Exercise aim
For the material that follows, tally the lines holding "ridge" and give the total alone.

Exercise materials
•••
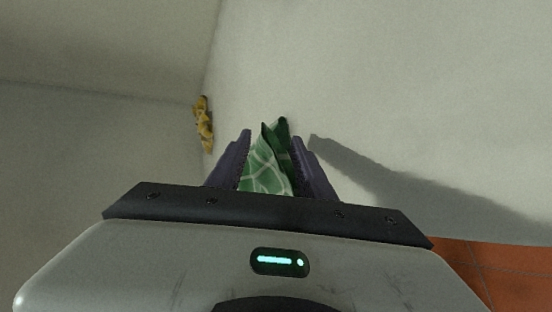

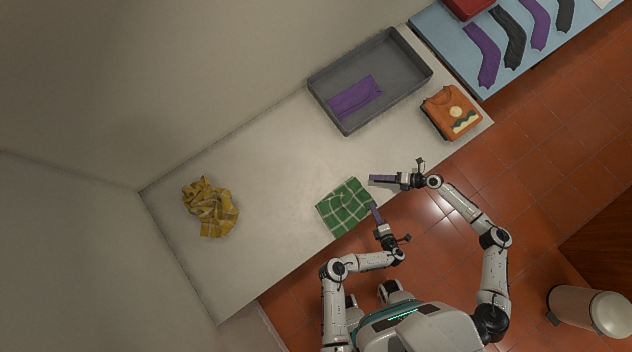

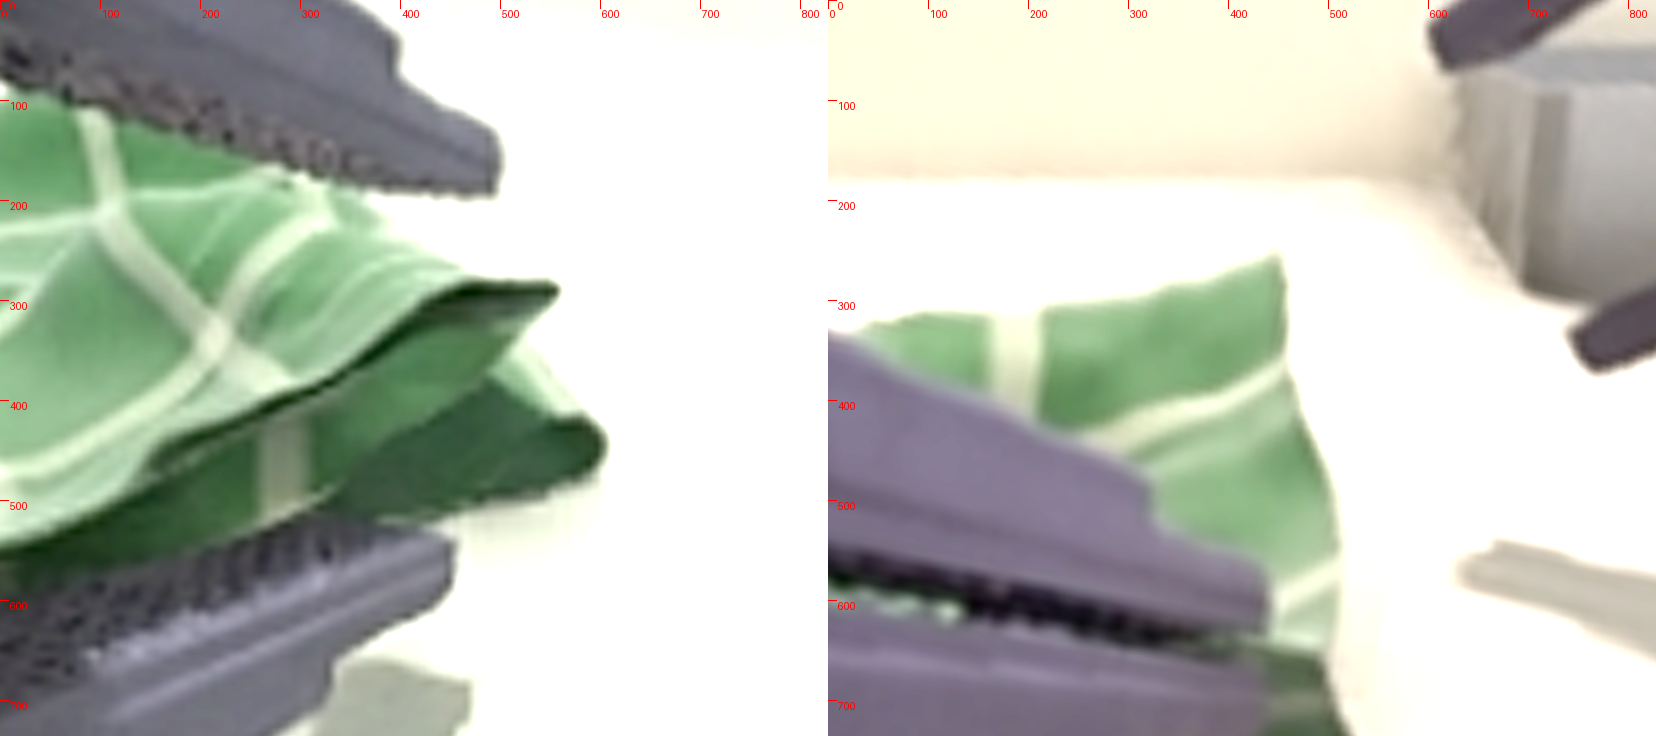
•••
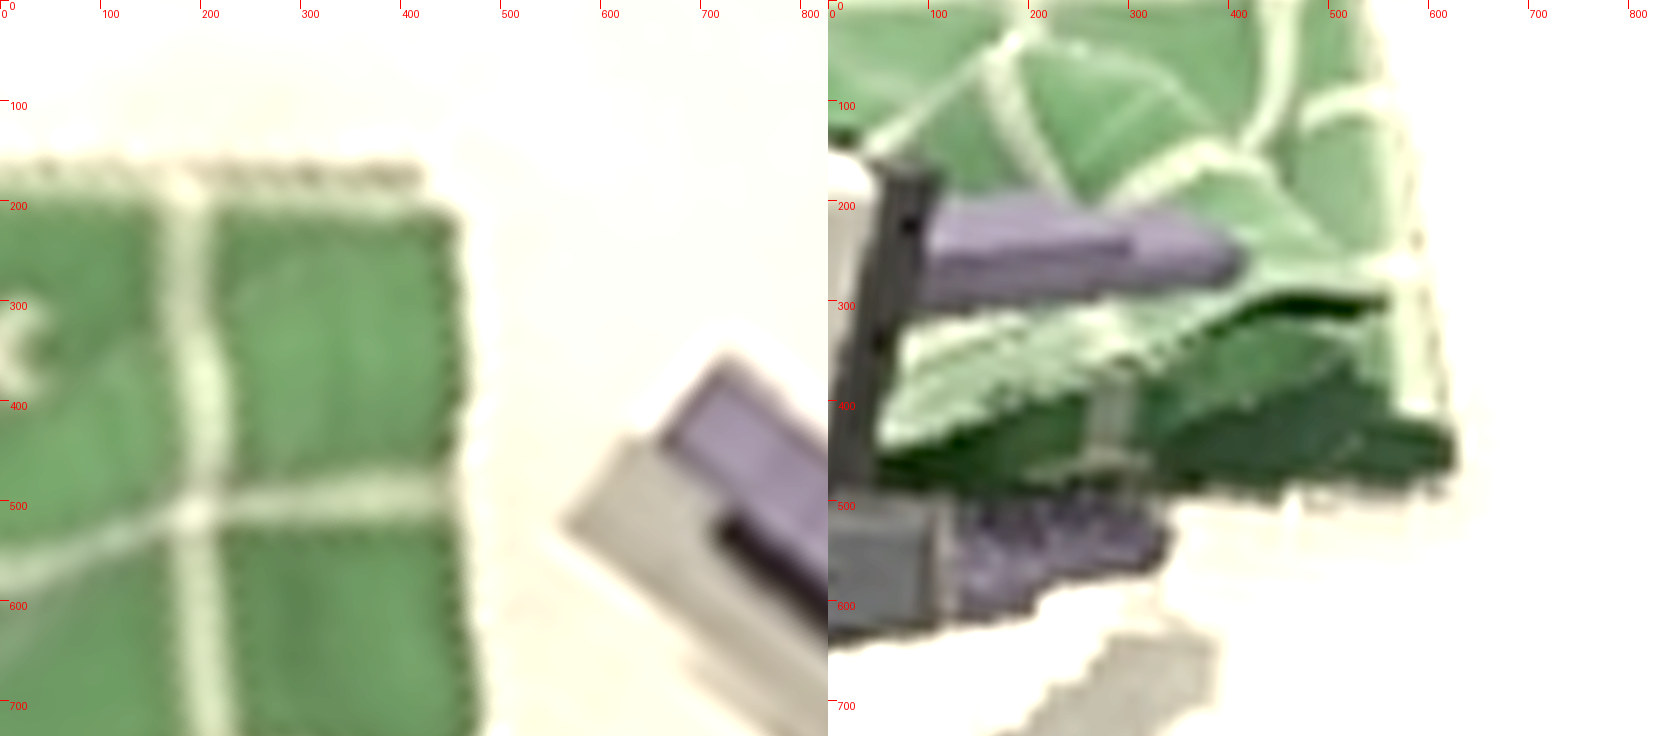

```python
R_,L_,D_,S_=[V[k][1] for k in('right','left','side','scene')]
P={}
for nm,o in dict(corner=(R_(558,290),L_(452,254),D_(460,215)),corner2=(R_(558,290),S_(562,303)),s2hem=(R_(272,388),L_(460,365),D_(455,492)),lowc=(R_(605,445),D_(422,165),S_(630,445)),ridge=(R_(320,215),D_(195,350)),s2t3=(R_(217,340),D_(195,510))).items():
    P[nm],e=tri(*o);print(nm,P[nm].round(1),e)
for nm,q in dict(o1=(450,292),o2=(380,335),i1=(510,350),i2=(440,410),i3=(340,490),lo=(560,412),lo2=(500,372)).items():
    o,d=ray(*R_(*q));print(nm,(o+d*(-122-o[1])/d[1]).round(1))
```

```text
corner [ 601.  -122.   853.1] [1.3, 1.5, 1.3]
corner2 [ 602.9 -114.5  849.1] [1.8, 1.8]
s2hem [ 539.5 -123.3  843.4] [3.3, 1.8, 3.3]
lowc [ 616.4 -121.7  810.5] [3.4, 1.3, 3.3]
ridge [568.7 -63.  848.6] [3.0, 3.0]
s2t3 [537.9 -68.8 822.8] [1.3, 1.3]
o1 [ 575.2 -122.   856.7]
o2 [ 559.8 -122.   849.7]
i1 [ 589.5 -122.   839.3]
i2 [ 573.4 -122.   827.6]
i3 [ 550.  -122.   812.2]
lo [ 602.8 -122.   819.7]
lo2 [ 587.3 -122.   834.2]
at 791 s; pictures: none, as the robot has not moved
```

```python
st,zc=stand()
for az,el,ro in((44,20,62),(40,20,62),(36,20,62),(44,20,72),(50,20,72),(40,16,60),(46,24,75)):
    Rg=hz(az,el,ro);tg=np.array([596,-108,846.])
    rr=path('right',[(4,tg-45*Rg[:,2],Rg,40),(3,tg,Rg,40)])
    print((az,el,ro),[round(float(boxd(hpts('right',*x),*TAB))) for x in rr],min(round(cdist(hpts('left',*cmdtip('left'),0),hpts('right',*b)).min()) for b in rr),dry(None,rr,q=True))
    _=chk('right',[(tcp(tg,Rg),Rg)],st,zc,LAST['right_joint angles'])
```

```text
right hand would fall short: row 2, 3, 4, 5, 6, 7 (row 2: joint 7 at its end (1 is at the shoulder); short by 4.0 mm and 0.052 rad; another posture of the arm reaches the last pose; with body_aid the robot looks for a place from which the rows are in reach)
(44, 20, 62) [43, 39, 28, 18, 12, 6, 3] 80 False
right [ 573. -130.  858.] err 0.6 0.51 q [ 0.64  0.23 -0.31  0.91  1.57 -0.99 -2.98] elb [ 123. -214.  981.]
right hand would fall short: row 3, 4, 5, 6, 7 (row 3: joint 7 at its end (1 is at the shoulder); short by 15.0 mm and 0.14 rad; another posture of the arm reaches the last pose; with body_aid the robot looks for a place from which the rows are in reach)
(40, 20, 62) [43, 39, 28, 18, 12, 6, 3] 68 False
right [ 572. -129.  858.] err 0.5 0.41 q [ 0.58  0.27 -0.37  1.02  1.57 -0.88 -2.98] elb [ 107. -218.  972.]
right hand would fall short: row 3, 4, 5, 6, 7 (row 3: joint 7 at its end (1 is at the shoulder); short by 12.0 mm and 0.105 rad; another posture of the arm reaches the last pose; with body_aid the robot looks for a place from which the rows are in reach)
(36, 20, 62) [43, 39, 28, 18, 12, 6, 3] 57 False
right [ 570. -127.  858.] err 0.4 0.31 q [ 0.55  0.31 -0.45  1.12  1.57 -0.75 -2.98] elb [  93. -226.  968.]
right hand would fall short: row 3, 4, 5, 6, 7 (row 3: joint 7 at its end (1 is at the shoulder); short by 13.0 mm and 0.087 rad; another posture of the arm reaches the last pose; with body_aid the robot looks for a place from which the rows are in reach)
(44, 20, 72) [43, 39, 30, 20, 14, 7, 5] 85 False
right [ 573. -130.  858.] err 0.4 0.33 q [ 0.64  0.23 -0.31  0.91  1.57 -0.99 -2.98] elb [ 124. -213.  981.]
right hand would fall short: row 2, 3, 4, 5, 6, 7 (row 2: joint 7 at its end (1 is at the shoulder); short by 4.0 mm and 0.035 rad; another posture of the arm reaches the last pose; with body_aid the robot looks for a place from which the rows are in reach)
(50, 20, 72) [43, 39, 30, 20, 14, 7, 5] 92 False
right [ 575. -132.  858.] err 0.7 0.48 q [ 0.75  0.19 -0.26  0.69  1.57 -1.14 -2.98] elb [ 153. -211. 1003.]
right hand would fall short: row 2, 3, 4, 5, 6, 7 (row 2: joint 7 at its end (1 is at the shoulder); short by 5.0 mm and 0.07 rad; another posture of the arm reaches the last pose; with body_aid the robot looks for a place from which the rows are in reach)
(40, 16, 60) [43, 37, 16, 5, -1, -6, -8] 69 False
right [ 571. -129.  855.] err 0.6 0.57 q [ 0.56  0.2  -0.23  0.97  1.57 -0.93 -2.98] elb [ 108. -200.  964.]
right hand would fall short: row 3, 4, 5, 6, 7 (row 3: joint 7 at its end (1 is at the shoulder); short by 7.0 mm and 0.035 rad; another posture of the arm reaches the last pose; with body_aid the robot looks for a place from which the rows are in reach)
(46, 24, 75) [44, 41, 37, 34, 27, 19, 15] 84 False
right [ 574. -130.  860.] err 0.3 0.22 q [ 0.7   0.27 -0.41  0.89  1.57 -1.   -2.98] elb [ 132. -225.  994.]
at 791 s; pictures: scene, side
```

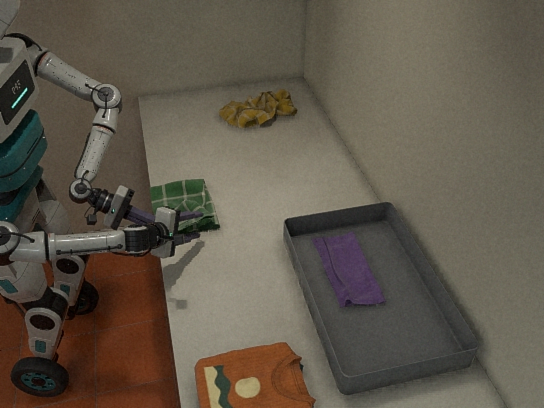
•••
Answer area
2